No llegamos a saber que es lo que nos
iba a contar Delso sobre Simancas (ver entrada anterior), pero acaso fuera la
terrible historia de su origen etimológico.
En el año 783 Abderraman II había impuesto
al rey astur
Mauregato el infame Tributo de las Cien
Doncella, merced al cual Simancas (o como se llamase por aquel entonces esta
pujante villa al borde del Pisuerga) se veía obligada a contribuir con siete de
sus hijas, que debían ser entregadas al salaz emir de Al Andalus. En su forzada reclusión en una torre del castillo, las siete desventuradas jóvenes elegidas aquel año se desesperaban por encontrar una solución que les permitiese escapar de su infausto destino, y no se les ocurrió otra cosa que amputarse sus siete manos izquierdas.

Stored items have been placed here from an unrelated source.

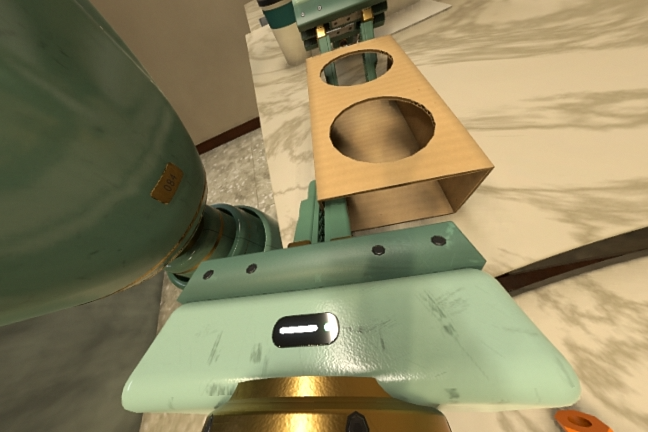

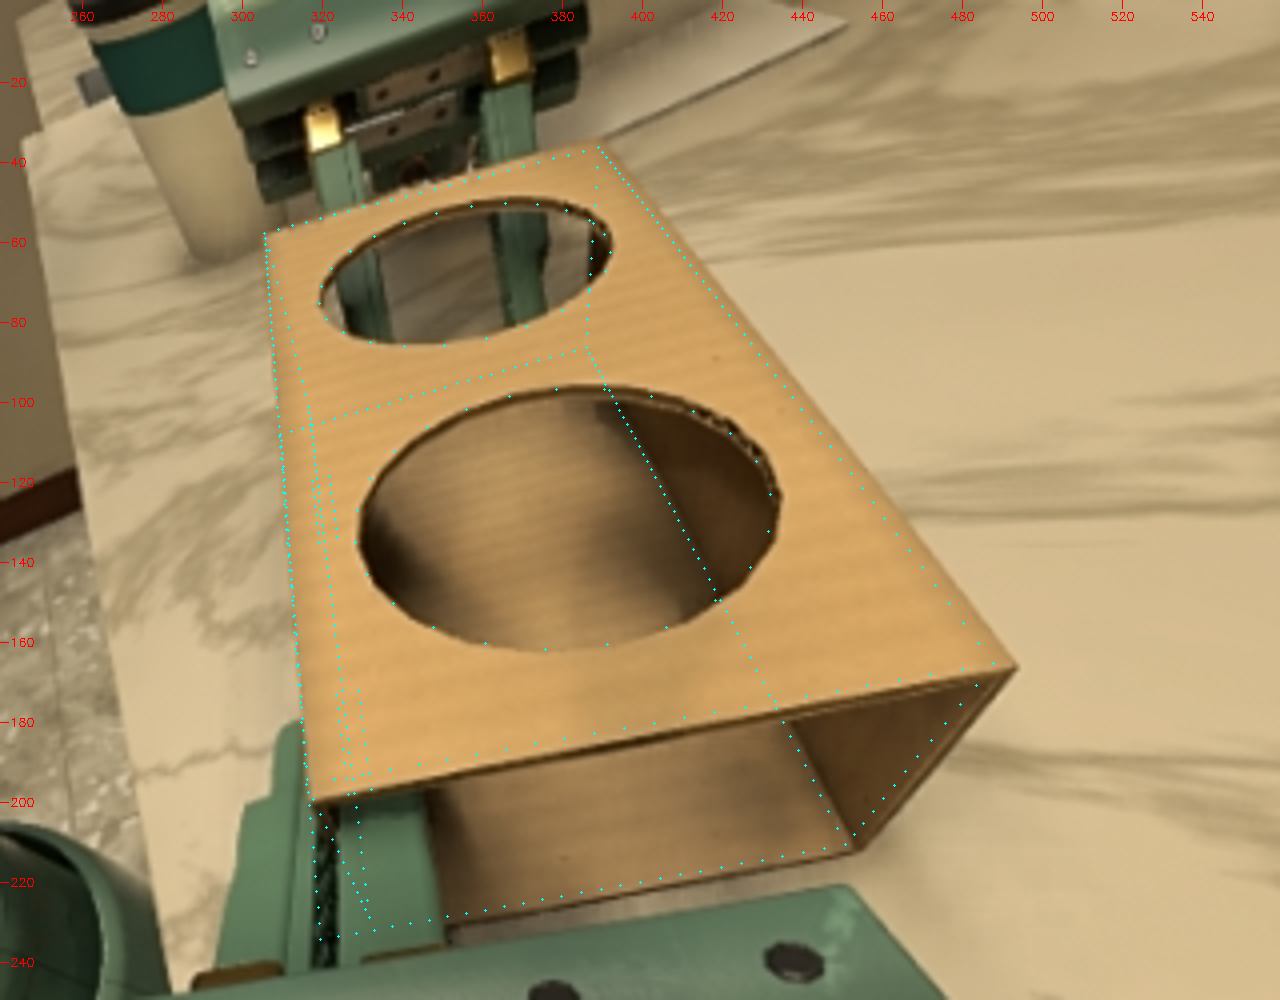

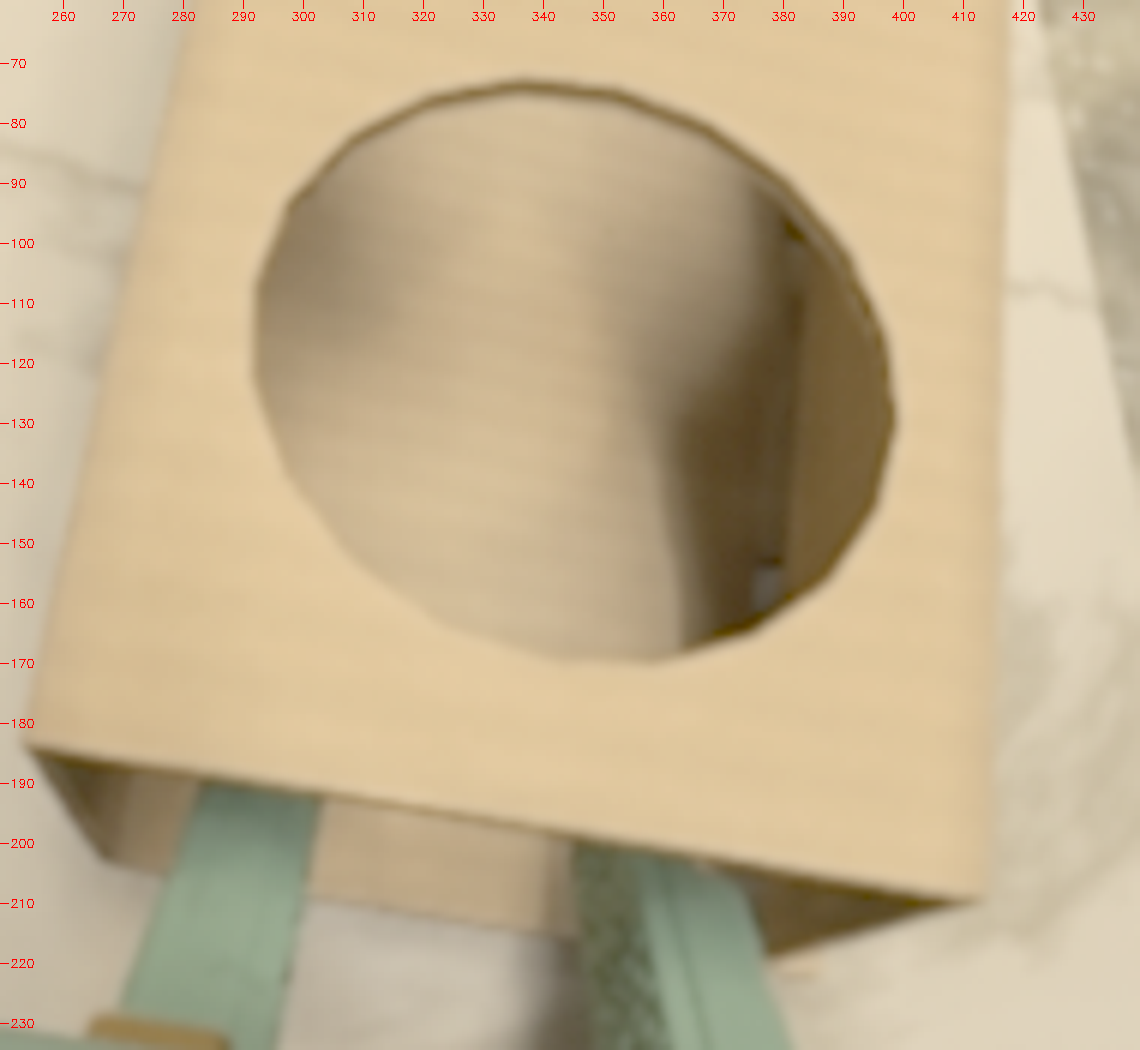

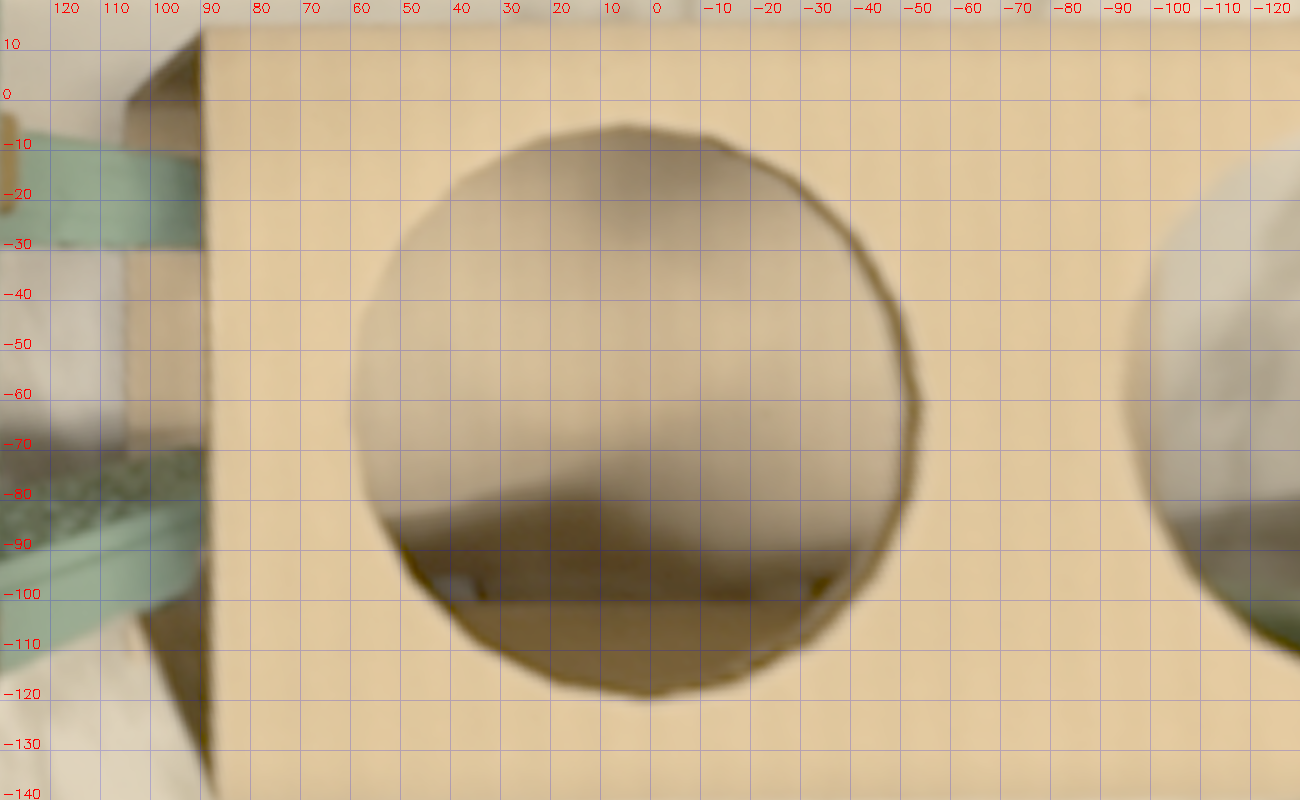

alguien dijo que hubieras sido un buen avistador u ojeador (h-arengador) para la composición de harenes en las medinas de Arabia Saudí y Emiratos, y a poder ser especializado en los de emires para arriba, dadas las bonanzas que de ello repercute al ser tan excelso y delicado el trabajo.
ResponderEliminarIgual esa ha sido parte de la misión que te ha llegado a Simancas. Entender de reclutamientos curiosos que la historia ha ido dejando en modo de anécdotas. Lástima que ese otro quehacer de la pespitación, que en Simancas es ineludible, no te haya dejado mucho tiempo para el trampantojo y la documentación. Las cosas de palacio, ya se sabe. Por cierto, preciosa ilustración.